Evidentemente esasperato dai propri continui insuccessi, dalla propria incapacità ad arginare l'irruenza e la prepotenza proprie di quella figura, di quella straniera giunta all'interno dei propri domini, della propria tana senza invito alcuno e al solo scopo di condurre un'arbitraria guerra contro un nemico sconosciuto e neppur immaginato prima di allora, l'uomo serpente cedette, alfine, al proprio istinto, precipitandosi contro di lei e ricercando, con le proprie zanne grondanti veleno le sue forme, la soda morbidezza di quelle curve nelle quali sarebbe volentieri affondato al solo scopo di decretare, finalmente, la conclusione di quell'assurda giostra, di quella battaglia non ricercata né bramata.

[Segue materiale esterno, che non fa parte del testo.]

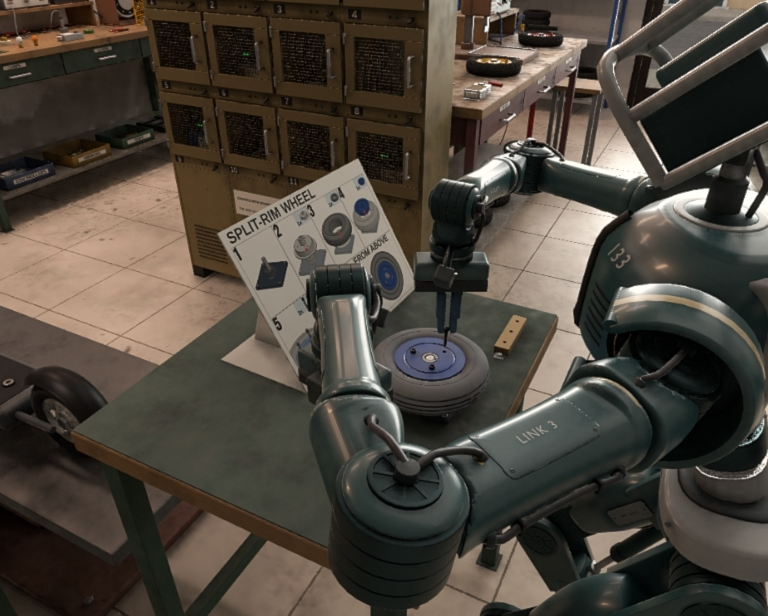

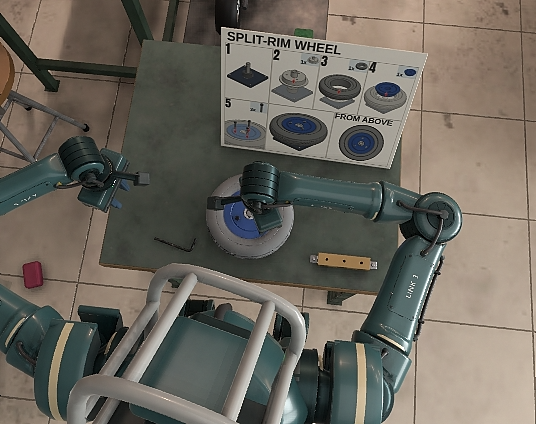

Suo malgrado, così facendo, il mostro seguì esattamente i desideri della propria avversaria, portandosi nell'esatta posizione da lei attesa, da lei ricercata con l'insistenza di quegli ultimi attacchi, sciaguratamente prestandosi al suo giuoco e, così facendo, concedendole l'occasione per attuare il proprio piano, la tattica da lei tanto rapidamente elaborata.

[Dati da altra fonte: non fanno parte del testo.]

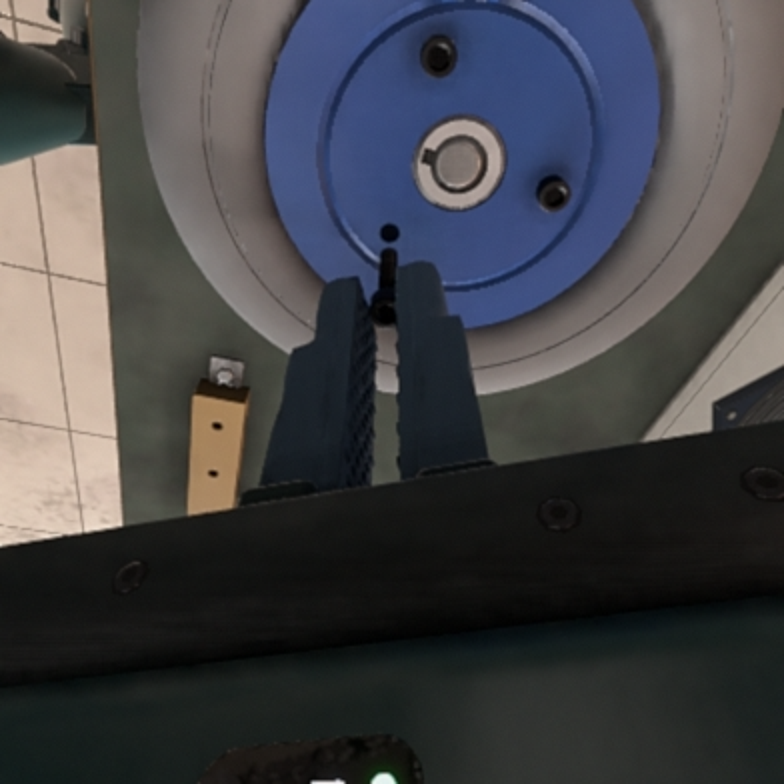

Paga per tale reazione, per la risposta tanto attesa, sebbene effettivamente del tutto priva di reali certezze sulla possibilità per tale idea di essere condotta a compimento, la Figlia di Marr'Mahew trasformò senza esitazione alcuna il pensiero in azione e, con agilità, con maestria incommensurabile, non si limitò, banalmente, a evitare l'offensiva del proprio nemico, quanto più, addirittura, a rispondere alla stessa, balzando nella direzione di quelle fauci spalancate in sua condanna e, con agilità, oltrepassandole in un'amplia capriola, un gesto estremamente pericoloso e pur utile a condurla oltre il capo serpentino del suo avversario. Lì sopraggiunta, ancor prima che l'altro potesse effettivamente maturare una consapevolezza di tale sviluppo e, in ciò, tentare di privarsi di quell'incomoda presenza, ella chiuse le proprie gambe, le proprie coscie, attorno al torso del mostro, incrociando i piedi innanzi al suo addome per potersi saldamente lì ancorare, nel mentre in cui, con un movimento deciso della propria mancina, guidò la propria cintola in un'ampia rotazione attorno al collo del medesimo, allo scopo di ottenere, su quel delicato punto, un'occasione di controllo assoluto e letale.